Wesley Chu won the Campbell Award at the second attempt for one of his Tao novels; in 2014 he was a finalist for his debut novel The Lives of Tao and in 2015 he won for the follow-up The Deaths of Tao.
This sequel is set five years after the close of the first novel, by which time the millennia-old alien Tao has honed his human host Roen Tan into an expert spy. Roen's wife Jill is also a host for one of the Prophus Quasings in their centuries-old civil war with the more numerous Genjix Quasings. As the novel opens Roen and Jill are separated with Roen operating outside Prophus control and Jill working for the Prophus cause in Washington DC. Roen has been going around the world on spying missions at Tao's urging and his parts of the novel move to Asia and particularly Taiwan (the author's birthplace). Meanwhile a separate stream is based around Jill's political activities in Washington DC.
I was critical of the ending of the first novel for its sudden shift from training the bungling Roen as a spy to him being the action hero, but this sequel shows how that was setting up his continuing story as a very accomplished spy. There is also a difference in pace in The Deaths of Tao between the early chapters and the later ones, although the switch to action happens much sooner in this novel. In the early chapters Chu tries to too hard to capitalise on good reviews for the first book about his humorous style as the tone is almost as flippant as his Twitter feed. He also overplays the Quasing influence on human history with their hosts including not only the political and military leaders mentioned in the first novel, but also Charles Darwin, Galileo, and Gene Roddenberry. That Star Trek reference is just one of far too many pop culture references that pepper the early chapters of The Deaths of Tao.

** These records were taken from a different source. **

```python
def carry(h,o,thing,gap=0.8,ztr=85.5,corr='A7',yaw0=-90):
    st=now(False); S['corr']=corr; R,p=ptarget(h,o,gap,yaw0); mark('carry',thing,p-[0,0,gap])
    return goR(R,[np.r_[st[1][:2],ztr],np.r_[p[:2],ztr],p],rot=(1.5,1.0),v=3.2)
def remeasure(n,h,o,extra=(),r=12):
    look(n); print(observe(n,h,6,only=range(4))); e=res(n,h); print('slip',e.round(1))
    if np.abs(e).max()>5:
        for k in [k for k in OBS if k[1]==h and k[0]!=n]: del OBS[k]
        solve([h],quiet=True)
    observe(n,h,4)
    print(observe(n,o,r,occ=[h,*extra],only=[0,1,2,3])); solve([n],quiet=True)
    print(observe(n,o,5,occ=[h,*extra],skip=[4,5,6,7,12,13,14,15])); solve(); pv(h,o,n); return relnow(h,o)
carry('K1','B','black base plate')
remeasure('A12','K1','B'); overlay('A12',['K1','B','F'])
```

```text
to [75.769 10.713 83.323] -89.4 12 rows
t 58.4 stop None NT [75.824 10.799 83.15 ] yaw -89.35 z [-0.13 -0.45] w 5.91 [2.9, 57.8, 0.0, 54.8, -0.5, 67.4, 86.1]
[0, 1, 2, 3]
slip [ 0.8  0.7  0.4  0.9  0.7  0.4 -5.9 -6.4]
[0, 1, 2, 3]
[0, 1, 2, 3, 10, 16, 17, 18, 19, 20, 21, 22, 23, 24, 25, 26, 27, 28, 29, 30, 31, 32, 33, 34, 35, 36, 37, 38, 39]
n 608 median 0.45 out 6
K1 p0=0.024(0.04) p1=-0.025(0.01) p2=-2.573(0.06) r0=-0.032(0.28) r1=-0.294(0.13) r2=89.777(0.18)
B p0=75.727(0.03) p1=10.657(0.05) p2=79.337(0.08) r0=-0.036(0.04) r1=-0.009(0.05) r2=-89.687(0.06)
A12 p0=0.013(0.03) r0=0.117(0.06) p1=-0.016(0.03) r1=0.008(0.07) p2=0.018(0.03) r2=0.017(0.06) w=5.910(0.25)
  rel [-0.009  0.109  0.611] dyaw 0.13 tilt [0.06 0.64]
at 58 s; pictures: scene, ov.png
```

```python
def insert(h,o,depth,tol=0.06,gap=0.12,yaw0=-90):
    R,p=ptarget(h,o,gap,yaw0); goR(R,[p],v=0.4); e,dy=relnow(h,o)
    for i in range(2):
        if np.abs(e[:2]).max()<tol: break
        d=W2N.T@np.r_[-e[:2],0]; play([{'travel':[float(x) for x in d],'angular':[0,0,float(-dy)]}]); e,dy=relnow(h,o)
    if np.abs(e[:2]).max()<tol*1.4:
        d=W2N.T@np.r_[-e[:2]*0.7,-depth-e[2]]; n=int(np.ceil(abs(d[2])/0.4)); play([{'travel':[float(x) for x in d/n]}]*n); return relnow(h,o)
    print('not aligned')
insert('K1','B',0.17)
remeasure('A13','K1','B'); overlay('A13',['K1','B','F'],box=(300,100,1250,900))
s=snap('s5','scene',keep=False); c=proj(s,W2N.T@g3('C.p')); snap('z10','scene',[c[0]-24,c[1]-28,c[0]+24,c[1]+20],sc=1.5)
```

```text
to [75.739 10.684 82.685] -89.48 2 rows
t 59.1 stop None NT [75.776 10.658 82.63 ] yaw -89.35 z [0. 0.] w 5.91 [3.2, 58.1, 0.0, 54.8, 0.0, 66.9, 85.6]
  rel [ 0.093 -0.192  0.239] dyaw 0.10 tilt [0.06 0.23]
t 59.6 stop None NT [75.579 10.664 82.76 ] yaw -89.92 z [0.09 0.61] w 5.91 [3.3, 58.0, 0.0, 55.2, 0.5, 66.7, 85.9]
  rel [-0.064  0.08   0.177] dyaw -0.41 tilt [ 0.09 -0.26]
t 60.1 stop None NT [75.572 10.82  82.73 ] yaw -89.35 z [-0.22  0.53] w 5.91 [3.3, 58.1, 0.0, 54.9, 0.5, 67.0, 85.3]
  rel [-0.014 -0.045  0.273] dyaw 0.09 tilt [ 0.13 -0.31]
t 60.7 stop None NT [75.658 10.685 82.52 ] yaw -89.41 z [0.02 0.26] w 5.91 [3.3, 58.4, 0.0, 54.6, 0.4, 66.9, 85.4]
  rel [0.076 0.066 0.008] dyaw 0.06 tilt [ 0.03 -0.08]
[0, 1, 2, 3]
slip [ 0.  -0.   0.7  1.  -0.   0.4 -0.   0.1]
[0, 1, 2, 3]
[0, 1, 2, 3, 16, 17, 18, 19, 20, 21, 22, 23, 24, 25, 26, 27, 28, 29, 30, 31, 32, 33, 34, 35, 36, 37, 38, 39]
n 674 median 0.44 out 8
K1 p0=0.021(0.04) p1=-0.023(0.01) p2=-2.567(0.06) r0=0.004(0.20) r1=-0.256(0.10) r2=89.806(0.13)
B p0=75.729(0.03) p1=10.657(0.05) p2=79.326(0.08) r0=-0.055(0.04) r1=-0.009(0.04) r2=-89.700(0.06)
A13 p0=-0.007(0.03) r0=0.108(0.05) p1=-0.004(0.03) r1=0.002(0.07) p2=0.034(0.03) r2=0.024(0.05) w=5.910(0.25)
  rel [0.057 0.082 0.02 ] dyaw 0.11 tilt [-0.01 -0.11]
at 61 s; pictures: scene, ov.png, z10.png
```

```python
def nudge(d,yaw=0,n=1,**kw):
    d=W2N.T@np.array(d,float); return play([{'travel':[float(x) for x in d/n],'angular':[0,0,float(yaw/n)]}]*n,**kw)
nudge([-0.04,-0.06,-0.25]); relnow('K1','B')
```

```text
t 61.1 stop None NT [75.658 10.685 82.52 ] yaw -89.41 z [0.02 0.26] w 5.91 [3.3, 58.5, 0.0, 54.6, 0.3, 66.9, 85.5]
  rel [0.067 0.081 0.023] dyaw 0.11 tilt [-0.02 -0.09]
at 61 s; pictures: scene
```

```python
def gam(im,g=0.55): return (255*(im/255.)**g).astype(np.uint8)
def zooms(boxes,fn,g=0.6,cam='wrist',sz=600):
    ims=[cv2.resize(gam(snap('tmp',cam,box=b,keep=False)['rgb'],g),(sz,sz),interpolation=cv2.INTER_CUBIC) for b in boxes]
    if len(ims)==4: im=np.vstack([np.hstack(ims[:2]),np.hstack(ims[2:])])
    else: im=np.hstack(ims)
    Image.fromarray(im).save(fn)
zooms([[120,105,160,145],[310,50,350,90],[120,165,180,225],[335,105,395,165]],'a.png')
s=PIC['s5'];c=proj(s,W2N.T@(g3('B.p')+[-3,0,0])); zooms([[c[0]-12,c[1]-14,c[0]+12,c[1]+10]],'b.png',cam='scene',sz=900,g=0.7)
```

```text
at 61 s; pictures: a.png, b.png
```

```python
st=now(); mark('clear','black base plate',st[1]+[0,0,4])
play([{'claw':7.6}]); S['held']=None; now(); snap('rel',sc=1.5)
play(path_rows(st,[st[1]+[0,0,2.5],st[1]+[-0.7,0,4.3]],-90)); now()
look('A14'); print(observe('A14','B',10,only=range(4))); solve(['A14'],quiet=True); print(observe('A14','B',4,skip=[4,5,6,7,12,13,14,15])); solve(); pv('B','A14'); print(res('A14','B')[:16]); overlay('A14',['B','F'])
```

It is only when the action in Asia begins that the novel settles down and becomes a very good read. Unfortunately, many readers will have already given up by that point, so the early flippant chapters are a distraction. The action part of the novel starts about a third of the way in and is a good action-based narrative with the humour thankfully toned down. Meanwhile Jill's story in Washington DC focuses on the political manoeuvring of the two Quasing factions, so the novel is not purely action based. The genre is hard to pin down other that of a spy thriller where some of the spies are superheroes due to being hosts for aliens (not a very large genre). It is a good premise and is well carried out after the initial flippant chapters. It is a good read and deserving of its Campbell Award.